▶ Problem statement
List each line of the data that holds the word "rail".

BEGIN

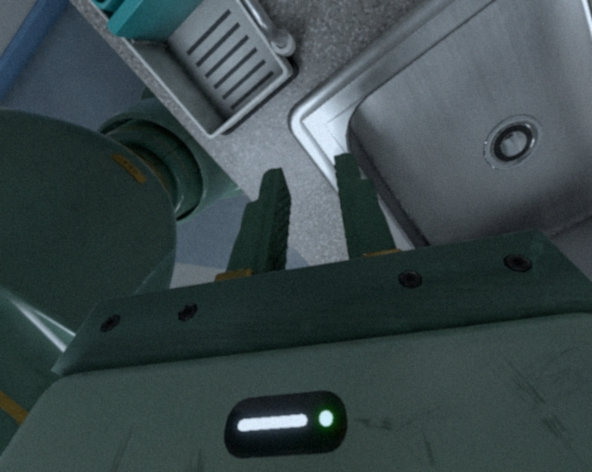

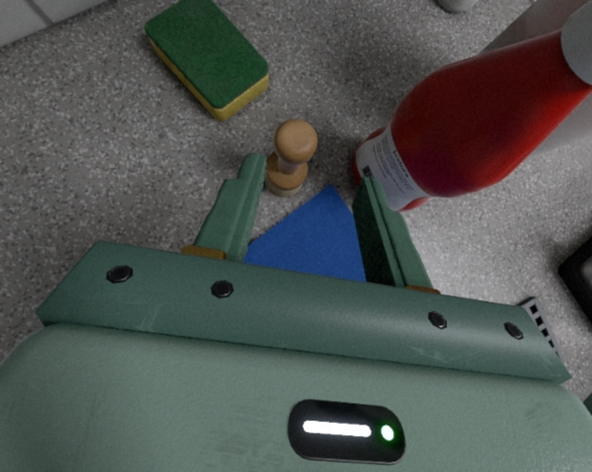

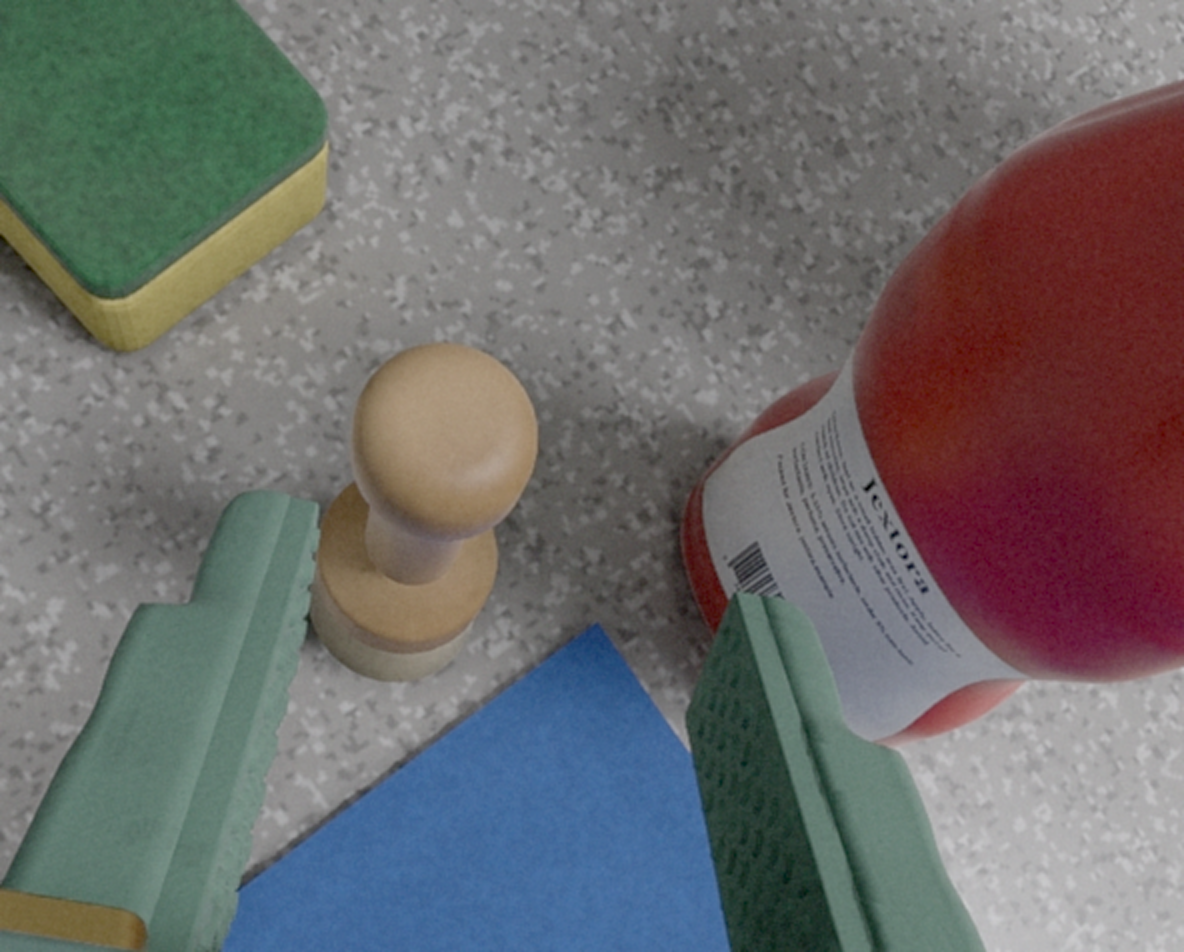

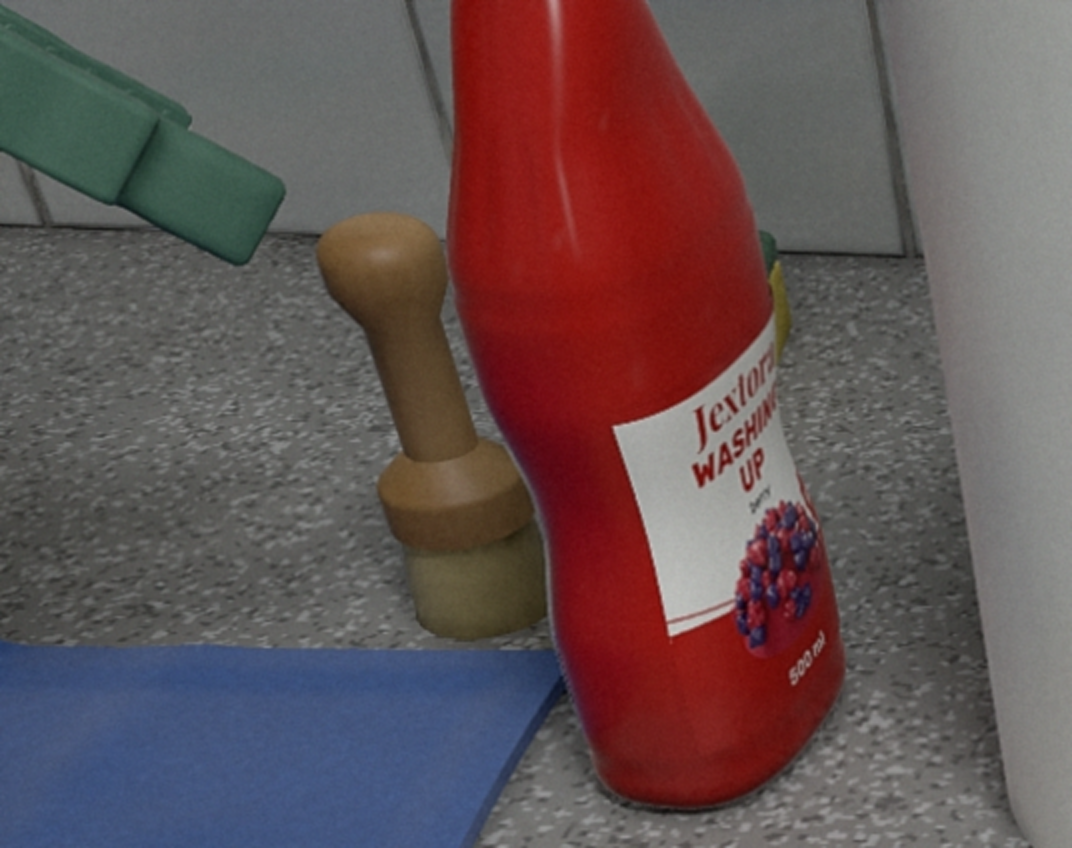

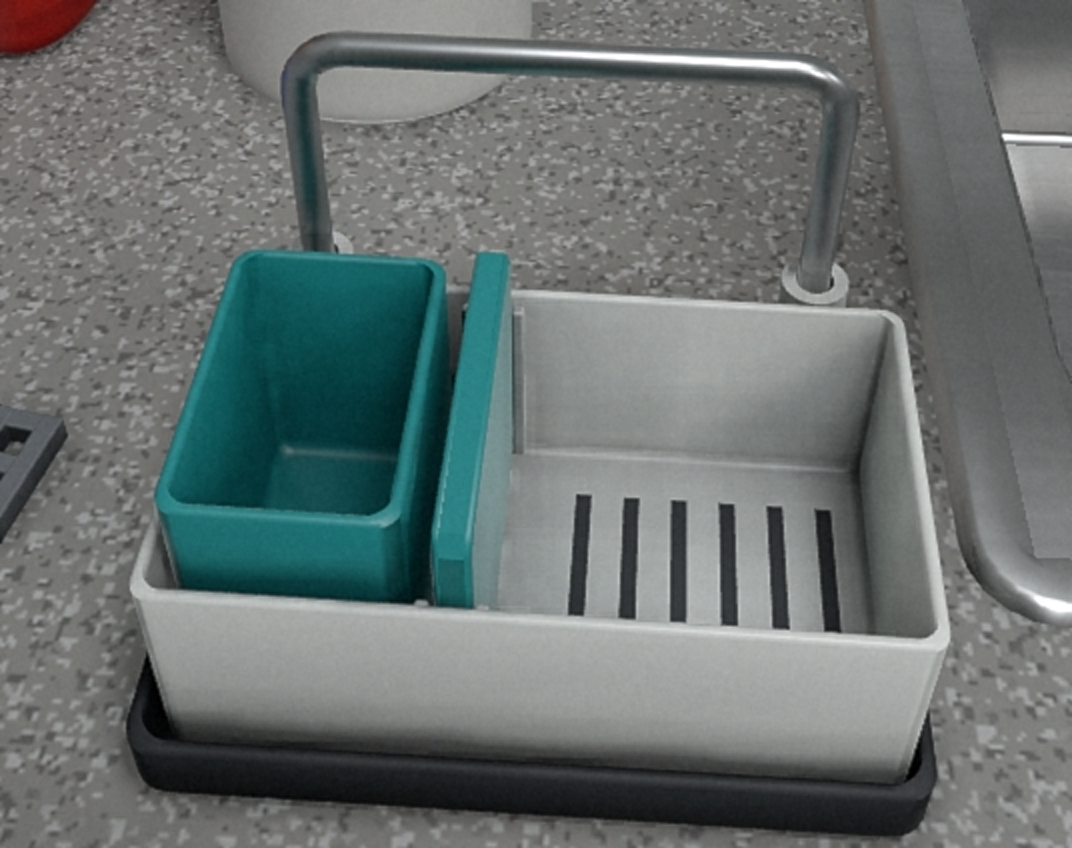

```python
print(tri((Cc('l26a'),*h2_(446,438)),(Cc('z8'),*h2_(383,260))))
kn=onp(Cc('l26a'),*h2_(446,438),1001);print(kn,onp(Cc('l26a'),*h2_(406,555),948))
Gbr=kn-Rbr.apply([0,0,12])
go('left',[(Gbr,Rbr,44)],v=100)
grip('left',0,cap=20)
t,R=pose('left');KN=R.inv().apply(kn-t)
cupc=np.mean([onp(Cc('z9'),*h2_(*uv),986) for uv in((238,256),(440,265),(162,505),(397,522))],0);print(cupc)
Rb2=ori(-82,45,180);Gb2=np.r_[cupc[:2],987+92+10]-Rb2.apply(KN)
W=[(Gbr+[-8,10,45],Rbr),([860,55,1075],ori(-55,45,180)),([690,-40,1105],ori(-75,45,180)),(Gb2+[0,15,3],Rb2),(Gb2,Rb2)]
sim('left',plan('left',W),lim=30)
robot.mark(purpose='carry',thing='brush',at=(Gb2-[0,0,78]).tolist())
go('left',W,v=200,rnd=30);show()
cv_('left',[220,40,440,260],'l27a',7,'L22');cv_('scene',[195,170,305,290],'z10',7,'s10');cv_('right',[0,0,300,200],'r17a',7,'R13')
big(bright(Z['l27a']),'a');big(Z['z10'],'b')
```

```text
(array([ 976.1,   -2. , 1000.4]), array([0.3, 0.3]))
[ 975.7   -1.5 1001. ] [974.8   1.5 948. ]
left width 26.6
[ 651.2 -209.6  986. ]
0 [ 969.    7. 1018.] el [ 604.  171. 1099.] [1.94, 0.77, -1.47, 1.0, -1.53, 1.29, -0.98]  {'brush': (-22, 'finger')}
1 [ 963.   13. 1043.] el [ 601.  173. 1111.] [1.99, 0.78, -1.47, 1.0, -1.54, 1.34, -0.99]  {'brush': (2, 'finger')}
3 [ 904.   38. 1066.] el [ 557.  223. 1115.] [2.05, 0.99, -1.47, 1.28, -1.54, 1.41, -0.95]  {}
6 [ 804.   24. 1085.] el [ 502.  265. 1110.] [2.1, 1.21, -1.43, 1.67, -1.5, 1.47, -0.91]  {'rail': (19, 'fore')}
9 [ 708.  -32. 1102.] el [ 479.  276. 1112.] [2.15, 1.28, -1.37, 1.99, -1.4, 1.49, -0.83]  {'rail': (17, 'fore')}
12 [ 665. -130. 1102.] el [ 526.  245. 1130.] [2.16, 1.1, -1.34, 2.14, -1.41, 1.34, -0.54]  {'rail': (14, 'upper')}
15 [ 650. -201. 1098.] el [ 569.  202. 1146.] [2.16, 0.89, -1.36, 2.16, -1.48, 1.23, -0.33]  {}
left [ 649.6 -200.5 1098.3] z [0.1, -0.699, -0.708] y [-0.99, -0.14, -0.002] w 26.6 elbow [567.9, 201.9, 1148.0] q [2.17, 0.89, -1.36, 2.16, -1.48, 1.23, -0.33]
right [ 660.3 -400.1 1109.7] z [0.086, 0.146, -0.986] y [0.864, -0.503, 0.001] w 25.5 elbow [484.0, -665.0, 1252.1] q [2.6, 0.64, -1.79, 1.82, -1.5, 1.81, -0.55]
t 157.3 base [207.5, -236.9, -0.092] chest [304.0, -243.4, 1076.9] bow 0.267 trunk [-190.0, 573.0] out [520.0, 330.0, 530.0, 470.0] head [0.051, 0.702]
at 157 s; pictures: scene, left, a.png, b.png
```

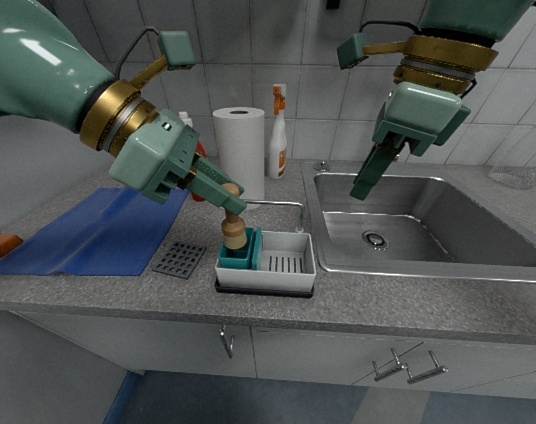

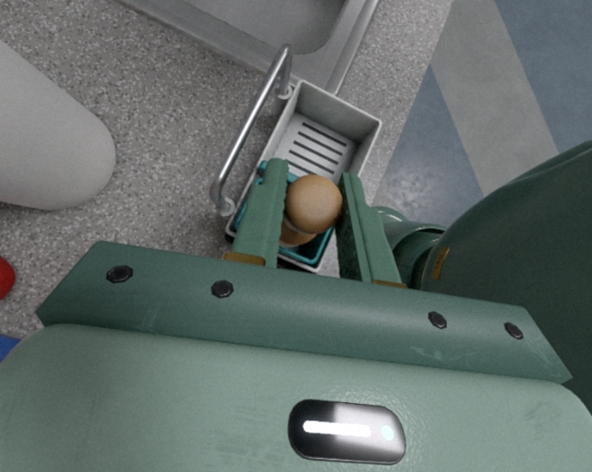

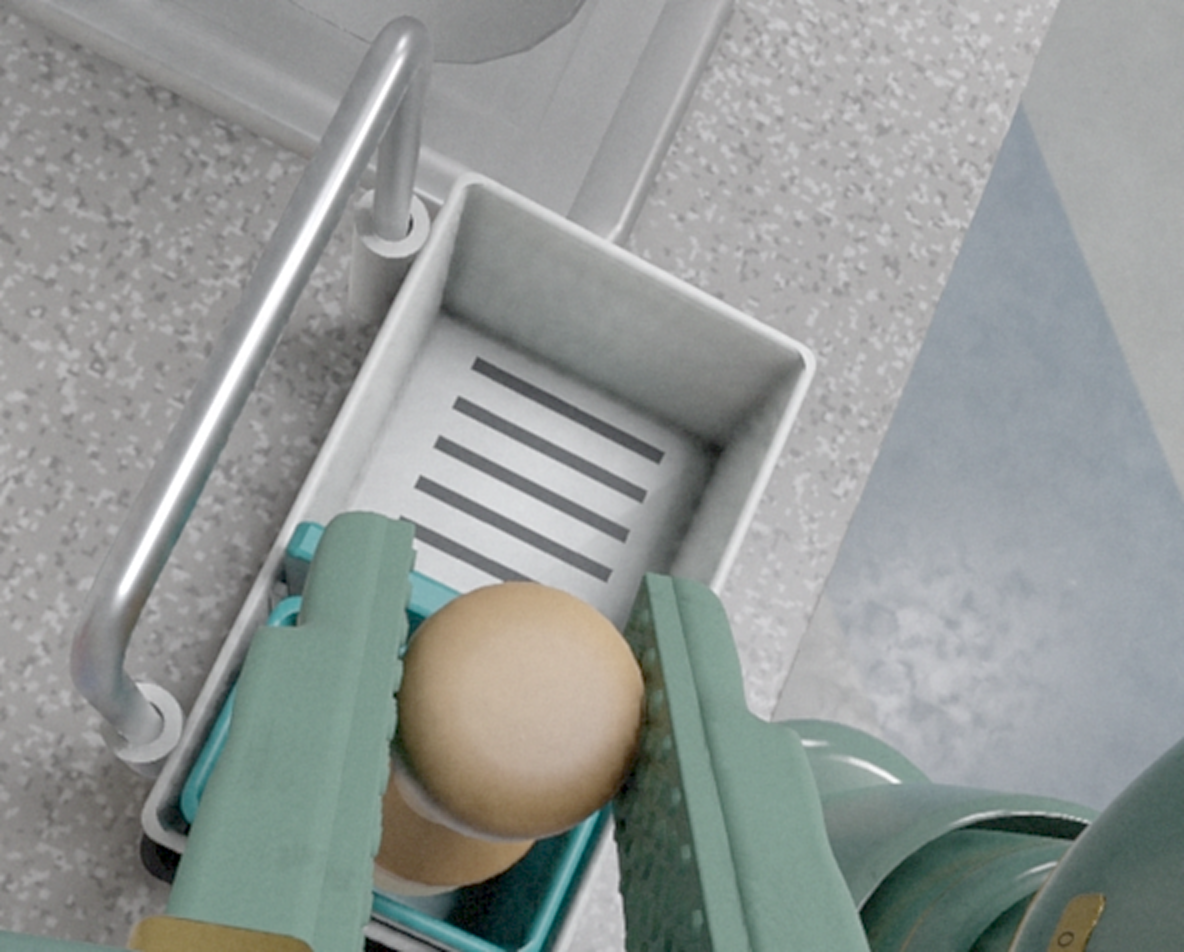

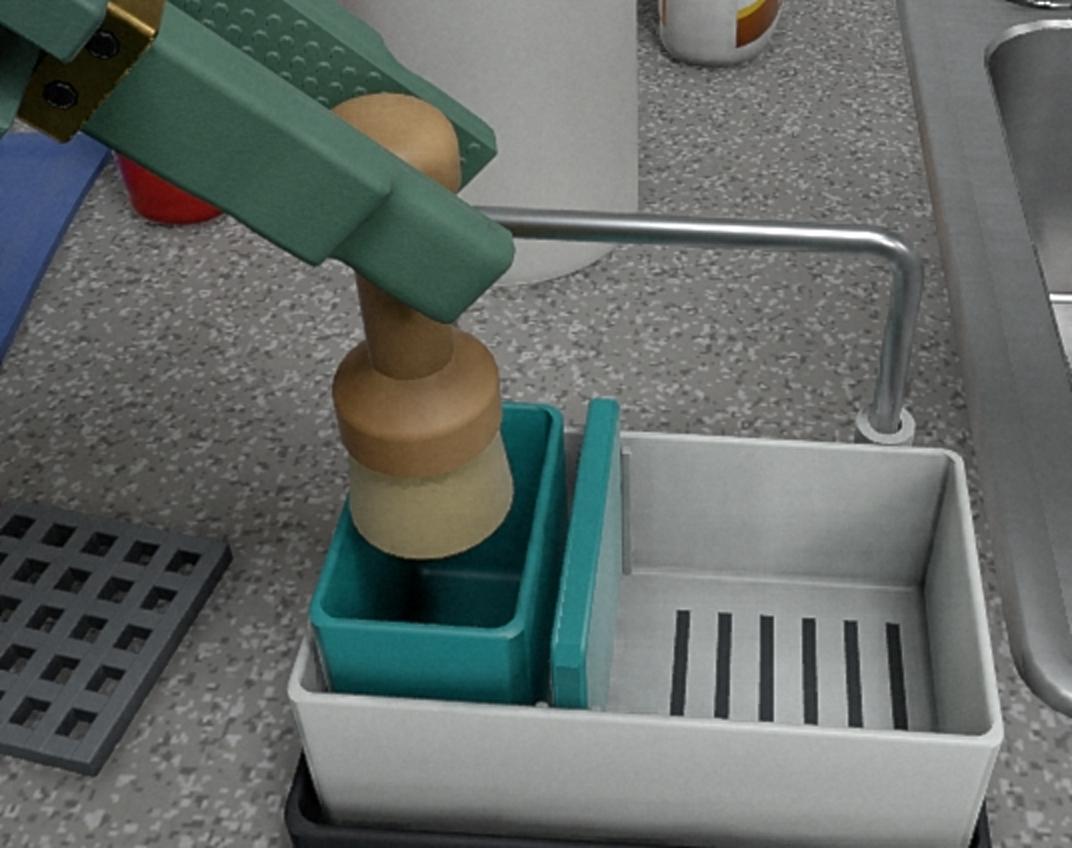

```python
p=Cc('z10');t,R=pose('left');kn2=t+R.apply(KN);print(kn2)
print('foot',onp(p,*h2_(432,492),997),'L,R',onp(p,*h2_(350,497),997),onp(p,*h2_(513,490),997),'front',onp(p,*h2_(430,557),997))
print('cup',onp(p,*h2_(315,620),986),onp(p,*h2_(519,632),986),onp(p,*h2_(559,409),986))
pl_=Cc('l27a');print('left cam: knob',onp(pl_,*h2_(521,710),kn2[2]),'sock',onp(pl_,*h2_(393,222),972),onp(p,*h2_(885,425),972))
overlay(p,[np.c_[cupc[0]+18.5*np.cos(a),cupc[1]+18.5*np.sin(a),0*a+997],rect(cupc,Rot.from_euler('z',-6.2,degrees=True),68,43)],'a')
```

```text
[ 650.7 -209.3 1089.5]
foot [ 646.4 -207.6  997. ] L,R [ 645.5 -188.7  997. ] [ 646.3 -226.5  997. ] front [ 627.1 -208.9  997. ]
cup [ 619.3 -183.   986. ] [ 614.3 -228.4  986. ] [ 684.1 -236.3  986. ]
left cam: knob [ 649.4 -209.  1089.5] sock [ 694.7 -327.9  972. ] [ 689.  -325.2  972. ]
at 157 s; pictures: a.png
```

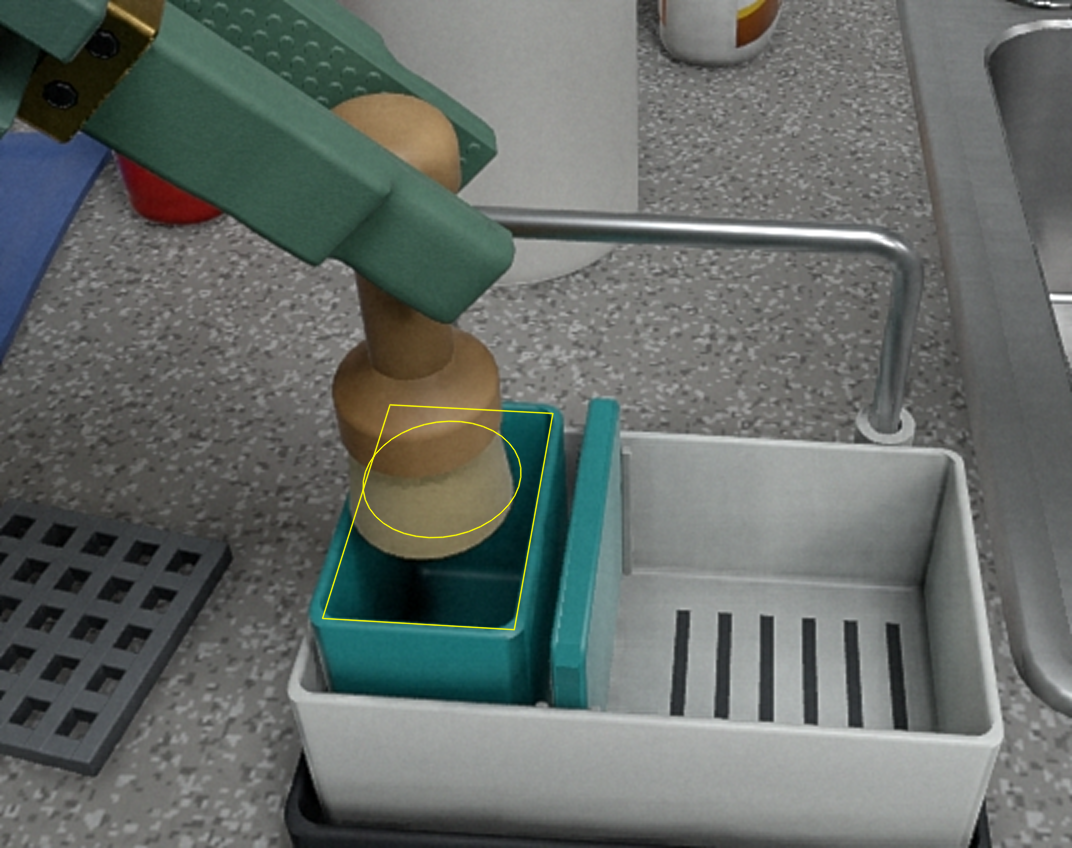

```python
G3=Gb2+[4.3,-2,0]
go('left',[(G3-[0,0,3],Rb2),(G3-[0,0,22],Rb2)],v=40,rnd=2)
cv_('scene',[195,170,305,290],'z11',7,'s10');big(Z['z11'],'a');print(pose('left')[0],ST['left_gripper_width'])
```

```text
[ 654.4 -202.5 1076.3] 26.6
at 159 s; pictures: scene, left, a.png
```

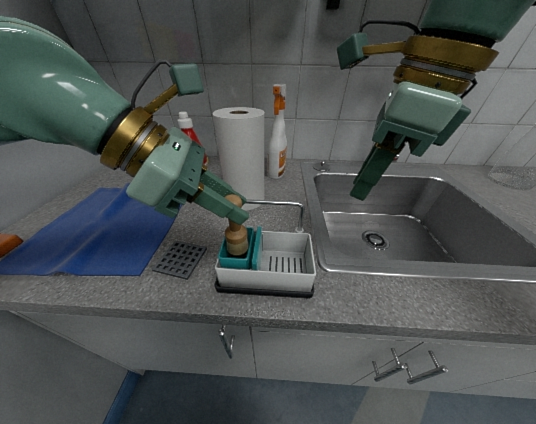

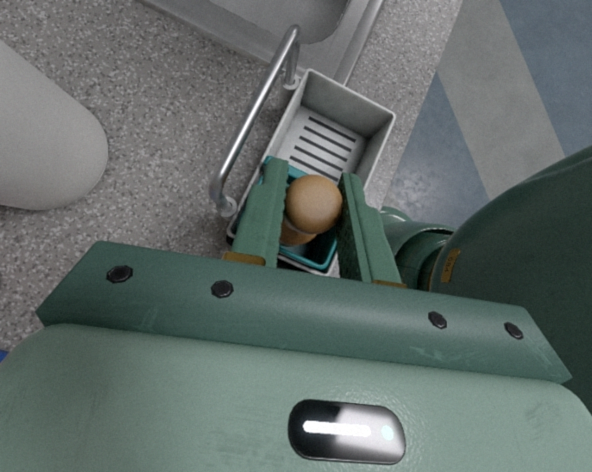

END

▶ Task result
6 [ 804.   24. 1085.] el [ 502.  265. 1110.] [2.1, 1.21, -1.43, 1.67, -1.5, 1.47, -0.91]  {'rail': (19, 'fore')}
9 [ 708.  -32. 1102.] el [ 479.  276. 1112.] [2.15, 1.28, -1.37, 1.99, -1.4, 1.49, -0.83]  {'rail': (17, 'fore')}
12 [ 665. -130. 1102.] el [ 526.  245. 1130.] [2.16, 1.1, -1.34, 2.14, -1.41, 1.34, -0.54]  {'rail': (14, 'upper')}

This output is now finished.